If a temple buffalo is to be sacrificed, it is dragged up to a special stone or wooden post and tethered with a particular kind of shola creeper. In some circumstances a sacred cattle bell, or bell-like object, is hung around the animal's neck. A dairyman-priest of ritual rank equivalent to the sacrificial buffalo dispatches the animal with the blunt end of an axe, endeavouring to end its mortal life with a single blow directed to the skull between the horns. He should not draw blood since the object of the sacrifice is to release the spirit of an unblemished buffalo, so that it may join the deceased Toda in the afterworld.
For an ordinary domestic buffalo, no ritual tethering is dictated, but an ordinary non-sacred bell may be hung around its neck. The animal is similarly dispatched, but by a layman rather than by a dairyman-priest.
There is no question of a young man being rewarded for killing the most buffaloes. As for a "key to all the munds", does the Web-writer envisage walled Toda settlements with a locked gateway? And since the Todas do not recognise a "Moon god", we can forget that one too.
The Todas used to observe two funeral ceremonies: the first during which the corpse was cremated and the second, up to a year or more later, when certain bodily remains of the deceased were burned. The last second funeral occurred in 1966. To write in the present tense of preserving relics following the cremation is 40 years behind the times.
That, perhaps, is not so bad as the flight of fancy that has the Web-author writing that after the cremation is over, "it is now time for rejoicing. Women from other munds drag the mourning women into the stream nearby. Their clothes are torn off them [and] they are bathed. Their hair is washed and dressed with butter into cork-screw ringlets. It is, however, customary and polite to resist the bath and thus indicate a desire to go on mourning".
One can only stress that all this is pure imagination (an attempt, perhaps, to justify the "pagan" and "primitive" designations of the article's title?).
This parody of Toda culture concludes, as it began, with a blatant falsehood. "The Todas today are fast disappearing . . . due largely to intermarriage and the brutal killing . . . [of] female infants."
So far as we know, the Toda community has always been a small one, kept so in the past by the combined institutions of polyandry and infanticide. It is also true that the community experienced an alarming demographic decline during the first half of the 20th century. But the reasons were not those given by our Web-person, since female infanticide had mostly ceased and outmarriage, except among Christian converts, was (and still is) rare.
It was rather the prevalence of venereal infections that seriously compromised female fertility, and the problem was tackled with penicillin between the mid-1950s and early 1960s. Today's Toda community, well over a thousand strong, is almost twice as numerous as it was when this writer began his research among them in the early 1960s.

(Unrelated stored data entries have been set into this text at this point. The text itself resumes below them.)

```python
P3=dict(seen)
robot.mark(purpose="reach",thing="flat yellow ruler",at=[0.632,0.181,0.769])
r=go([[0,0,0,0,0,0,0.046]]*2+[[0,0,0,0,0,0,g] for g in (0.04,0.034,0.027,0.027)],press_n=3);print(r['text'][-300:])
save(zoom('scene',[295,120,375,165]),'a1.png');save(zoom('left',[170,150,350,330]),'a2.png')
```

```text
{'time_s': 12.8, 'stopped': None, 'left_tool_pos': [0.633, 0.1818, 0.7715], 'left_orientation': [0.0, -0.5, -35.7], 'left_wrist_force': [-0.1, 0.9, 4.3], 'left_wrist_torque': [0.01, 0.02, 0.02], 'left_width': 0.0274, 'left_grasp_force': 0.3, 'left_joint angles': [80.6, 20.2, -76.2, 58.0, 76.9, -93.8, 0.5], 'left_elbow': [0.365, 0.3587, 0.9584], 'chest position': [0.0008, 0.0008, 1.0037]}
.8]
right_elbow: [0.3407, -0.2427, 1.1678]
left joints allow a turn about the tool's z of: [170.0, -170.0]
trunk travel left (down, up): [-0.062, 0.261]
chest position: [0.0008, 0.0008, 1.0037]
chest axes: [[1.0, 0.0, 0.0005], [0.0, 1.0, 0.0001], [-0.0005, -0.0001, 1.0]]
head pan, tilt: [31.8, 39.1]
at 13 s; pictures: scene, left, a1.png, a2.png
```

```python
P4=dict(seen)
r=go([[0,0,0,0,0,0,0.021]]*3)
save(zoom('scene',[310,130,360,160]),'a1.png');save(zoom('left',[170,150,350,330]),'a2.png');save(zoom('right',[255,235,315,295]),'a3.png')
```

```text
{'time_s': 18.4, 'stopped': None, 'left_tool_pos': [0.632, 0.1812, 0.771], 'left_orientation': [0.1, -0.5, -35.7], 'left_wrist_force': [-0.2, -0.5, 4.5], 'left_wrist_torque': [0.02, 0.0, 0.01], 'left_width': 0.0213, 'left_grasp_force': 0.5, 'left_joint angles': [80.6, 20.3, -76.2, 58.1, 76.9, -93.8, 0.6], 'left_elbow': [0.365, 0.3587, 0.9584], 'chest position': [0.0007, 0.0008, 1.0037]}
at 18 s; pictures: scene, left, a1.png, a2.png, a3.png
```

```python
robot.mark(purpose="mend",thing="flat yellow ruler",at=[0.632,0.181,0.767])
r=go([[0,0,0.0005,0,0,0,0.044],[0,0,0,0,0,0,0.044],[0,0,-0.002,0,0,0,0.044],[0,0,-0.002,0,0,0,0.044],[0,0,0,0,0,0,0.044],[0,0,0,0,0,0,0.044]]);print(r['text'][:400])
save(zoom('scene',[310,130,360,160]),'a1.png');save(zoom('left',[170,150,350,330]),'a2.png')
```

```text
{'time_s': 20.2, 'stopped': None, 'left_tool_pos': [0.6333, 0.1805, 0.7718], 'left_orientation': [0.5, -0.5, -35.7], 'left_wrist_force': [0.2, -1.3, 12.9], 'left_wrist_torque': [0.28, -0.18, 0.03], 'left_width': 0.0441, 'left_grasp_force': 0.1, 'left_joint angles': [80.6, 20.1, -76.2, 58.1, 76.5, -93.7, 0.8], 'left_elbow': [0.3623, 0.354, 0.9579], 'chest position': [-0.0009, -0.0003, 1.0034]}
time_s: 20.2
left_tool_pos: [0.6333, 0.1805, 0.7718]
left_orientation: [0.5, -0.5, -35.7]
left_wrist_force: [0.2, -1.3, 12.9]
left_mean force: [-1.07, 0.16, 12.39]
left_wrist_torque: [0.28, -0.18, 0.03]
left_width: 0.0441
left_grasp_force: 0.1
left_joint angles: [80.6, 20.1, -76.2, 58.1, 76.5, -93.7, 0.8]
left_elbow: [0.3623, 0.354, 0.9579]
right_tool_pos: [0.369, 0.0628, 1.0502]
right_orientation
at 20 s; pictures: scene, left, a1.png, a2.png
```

The author, an Osmania- and Oxford-trained British social anthropologist, teaches anthropology and sociology at the University of Brunei Darussalam, Borneo.
He first came to India in 1959, working as a volunteer teacher at Mayo College in Ajmer for half a year before attending Osmania University in Hyderabad as an undergraduate student under a Commonwealth Universities scholarship programme. He conducted his first fieldwork among the Todas during 1962-63 under the auspices of the Delhi School of Economics and, since then, has returned to them 14 times, most recently in 2000.